Crankshaft position sensor

Last updated
Typical inductive crankshaft position sensor Crankshaft sensor.png
Typical inductive crankshaft position sensor

A crank sensor (CKP) [1] [2] [3] is an electronic device used in an internal combustion engine, both petrol and diesel, to monitor the position or rotational speed of the crankshaft. This information is used by engine management systems to control the fuel injection or the ignition system timing and other engine parameters. Before electronic crank sensors were available, the distributor would have to be manually adjusted to a timing mark on petrol engines.

Contents

The crank sensor can be used in combination with a similar camshaft position sensor (CMP) [4] [5] [3] to monitor the relationship between the pistons and valves in the engine, which is particularly important in engines with variable valve timing. This method is also used to "synchronise" a four stroke engine upon starting, allowing the management system to know when to inject the fuel. It is also commonly used as the primary source for the measurement of engine speed in revolutions per minute.

Common mounting locations include the main crank pulley, the flywheel, the camshaft or on the crankshaft itself. This sensor is one of the two most important sensors in modern-day engines, together with the camshaft position sensor. As the fuel injection (diesel engines) or spark ignition (petrol engines) is usually timed from the crank sensor position signal, failing sensor will cause an engine not to start or will cut out while running. Engine speed indicator takes speed indication also from this sensor.

Types of sensors

There are several types of sensors that can be used: the inductive sensor, Hall Effect sensor, magnetoresistive sensor, and optical sensor. Inductive sensors have the simplest construction and are usually purely passive devices. Hall effect and magnetoresistive sensors have the advantage over inductive sensors in that they can detect static (non-changing) magnetic fields. Optical sensors do not have great resistance against fouling but are able to provide the most precise edge detection.

Some engines, such as GM's Premium V family, use crank position sensors which read a reluctor ring integral to the harmonic balancer.
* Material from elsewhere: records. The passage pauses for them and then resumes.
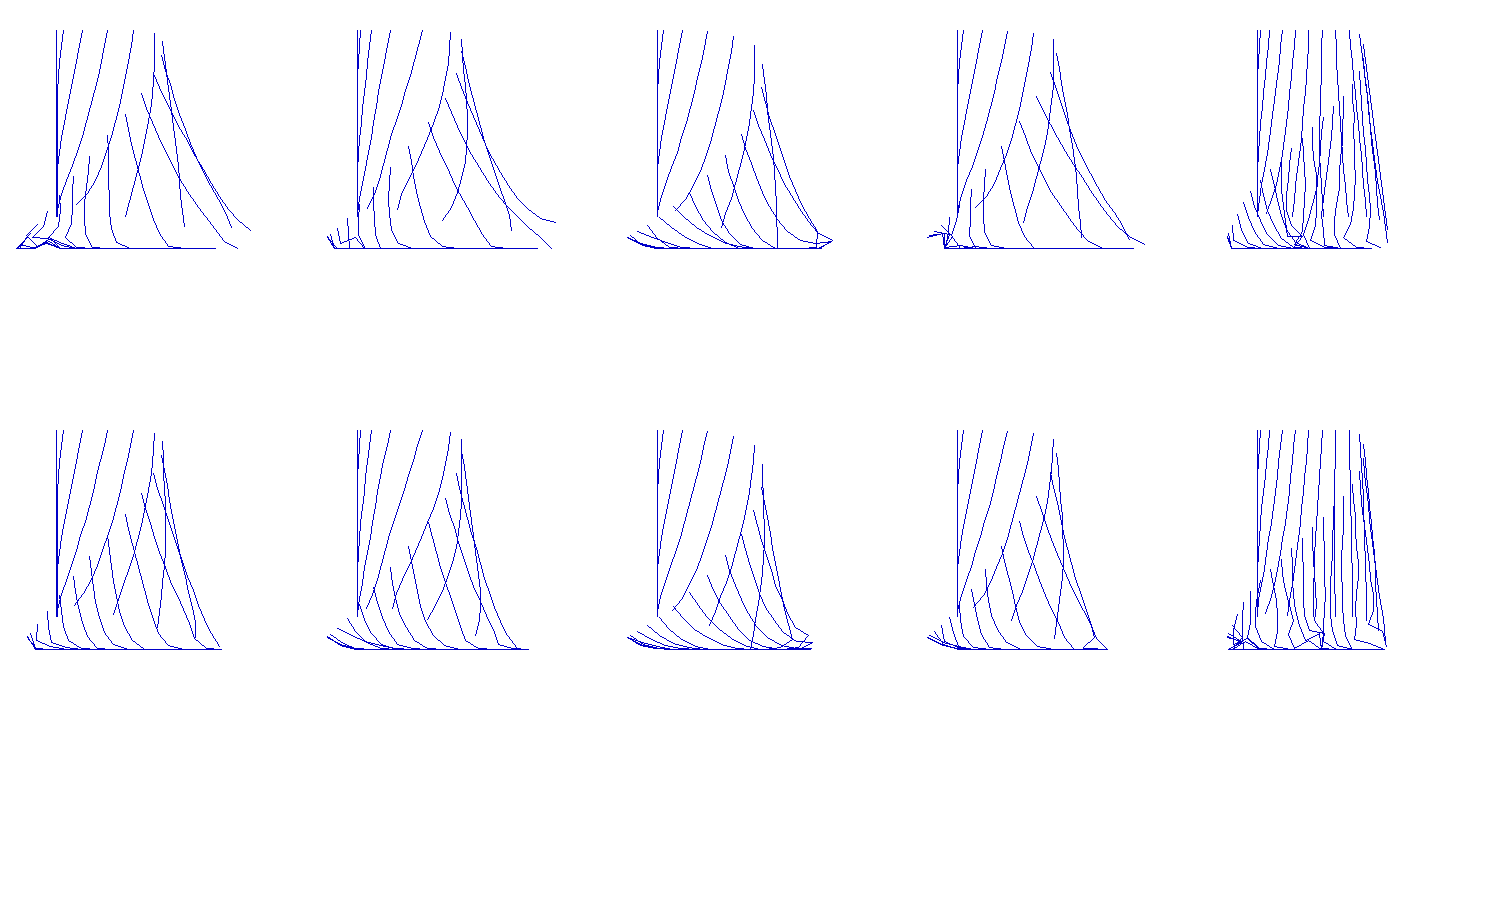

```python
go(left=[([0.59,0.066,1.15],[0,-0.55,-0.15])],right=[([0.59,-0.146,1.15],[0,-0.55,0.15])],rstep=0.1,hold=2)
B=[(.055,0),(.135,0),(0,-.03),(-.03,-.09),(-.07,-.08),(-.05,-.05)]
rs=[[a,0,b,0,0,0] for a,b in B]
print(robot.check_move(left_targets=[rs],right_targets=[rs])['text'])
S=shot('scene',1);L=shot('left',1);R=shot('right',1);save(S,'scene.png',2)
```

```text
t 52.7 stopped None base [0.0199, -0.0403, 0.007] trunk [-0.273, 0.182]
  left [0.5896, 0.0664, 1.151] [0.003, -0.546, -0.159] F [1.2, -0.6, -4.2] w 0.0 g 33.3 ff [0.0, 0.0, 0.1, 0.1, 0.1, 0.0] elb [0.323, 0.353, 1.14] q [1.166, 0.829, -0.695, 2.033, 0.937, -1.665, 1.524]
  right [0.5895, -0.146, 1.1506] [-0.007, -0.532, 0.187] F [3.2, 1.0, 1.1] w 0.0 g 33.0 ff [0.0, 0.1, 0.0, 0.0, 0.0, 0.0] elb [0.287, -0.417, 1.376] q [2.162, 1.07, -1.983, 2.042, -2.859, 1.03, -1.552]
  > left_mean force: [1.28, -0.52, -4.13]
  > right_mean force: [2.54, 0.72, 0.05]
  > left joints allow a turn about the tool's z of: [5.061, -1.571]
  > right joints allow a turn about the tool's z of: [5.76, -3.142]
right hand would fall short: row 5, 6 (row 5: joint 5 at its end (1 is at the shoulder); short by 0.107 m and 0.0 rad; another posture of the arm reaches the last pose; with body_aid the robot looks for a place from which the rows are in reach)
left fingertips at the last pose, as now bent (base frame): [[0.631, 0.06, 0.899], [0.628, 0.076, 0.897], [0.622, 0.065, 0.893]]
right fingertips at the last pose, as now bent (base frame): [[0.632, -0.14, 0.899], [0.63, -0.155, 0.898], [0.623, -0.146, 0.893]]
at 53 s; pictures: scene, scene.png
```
This is a much more accurate method of determining the position of the crankshaft and allows the computer to determine, within a few degrees, the exact position of the crankshaft (and thereby all connected components) at any given time.

Function

The functional objective for the crankshaft position sensor is to determine the position and/or rotational speed (RPM) of the crank. Engine Control Units use the information transmitted by the sensor to control parameters such as ignition timing and fuel injection timing. In a diesel, the sensor will control the fuel injection. The sensor output may also be related to other sensor data including the cam position to derive the current combustion cycle, this is very important for the starting of a four-stroke engine.
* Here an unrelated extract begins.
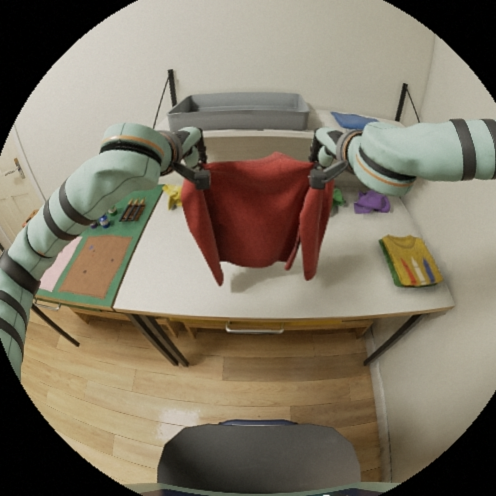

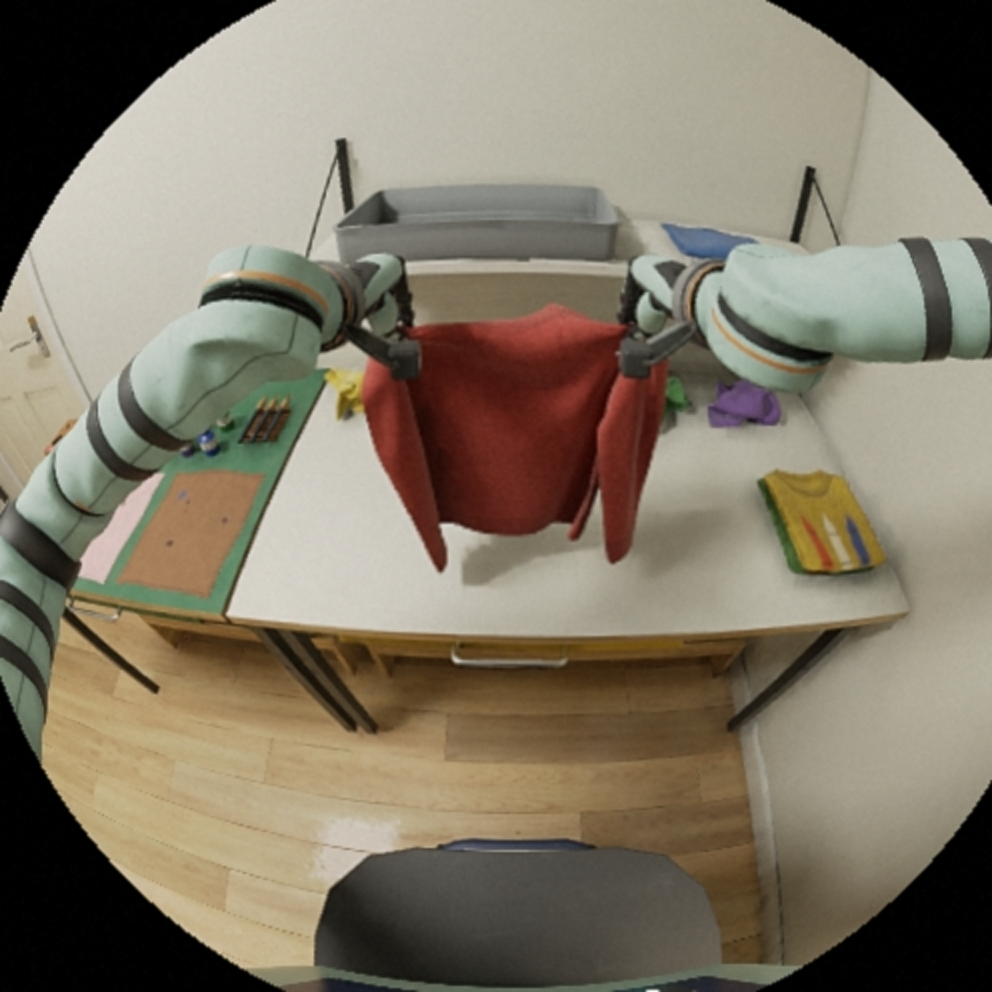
Sometimes, the sensor may become burnt or worn out - or just die of old age at high mileage. One likely cause of crankshaft position sensor failure is exposure to extreme heat. Others are vibration causing a wire to fracture or corrosion on the pins of harness connectors. Many modern crankshaft sensors are sealed units and therefore will not be damaged by water or other fluids. When it goes wrong, it stops transmitting the signal which contains the vital data for the ignition and other parts in the system.
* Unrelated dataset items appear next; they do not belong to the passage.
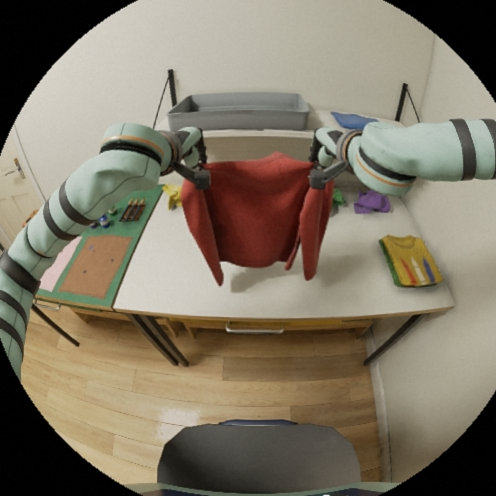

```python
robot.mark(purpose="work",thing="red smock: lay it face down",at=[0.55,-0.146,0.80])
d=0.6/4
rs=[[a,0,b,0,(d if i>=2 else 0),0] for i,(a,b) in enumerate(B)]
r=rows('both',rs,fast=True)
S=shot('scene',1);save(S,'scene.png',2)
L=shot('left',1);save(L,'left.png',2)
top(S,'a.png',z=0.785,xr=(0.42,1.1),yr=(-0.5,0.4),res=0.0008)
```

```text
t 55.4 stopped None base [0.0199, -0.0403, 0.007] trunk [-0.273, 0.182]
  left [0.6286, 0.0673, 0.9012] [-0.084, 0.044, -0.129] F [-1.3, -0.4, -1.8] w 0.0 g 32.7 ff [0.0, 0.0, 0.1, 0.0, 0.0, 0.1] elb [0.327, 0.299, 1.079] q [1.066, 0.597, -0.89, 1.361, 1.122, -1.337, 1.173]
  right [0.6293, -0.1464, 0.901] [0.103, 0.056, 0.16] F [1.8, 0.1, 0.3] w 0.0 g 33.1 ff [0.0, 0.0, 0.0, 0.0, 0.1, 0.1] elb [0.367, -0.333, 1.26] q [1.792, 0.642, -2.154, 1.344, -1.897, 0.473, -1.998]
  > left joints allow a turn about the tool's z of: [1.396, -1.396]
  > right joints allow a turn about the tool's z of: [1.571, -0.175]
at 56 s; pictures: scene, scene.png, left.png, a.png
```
A bad crank position sensor can worsen the way the engine idles, or the acceleration behaviour. If the engine is revved up with a bad or faulty sensor, it may cause misfiring, motor vibration or backfires. Acceleration might be hesitant, and abnormal shaking during engine idle might occur. In the worst case, the car may not start.

The first sign of crankshaft sensor failure, usually, is the refusal of the engine to start when hot but will start again once the engine has cooled.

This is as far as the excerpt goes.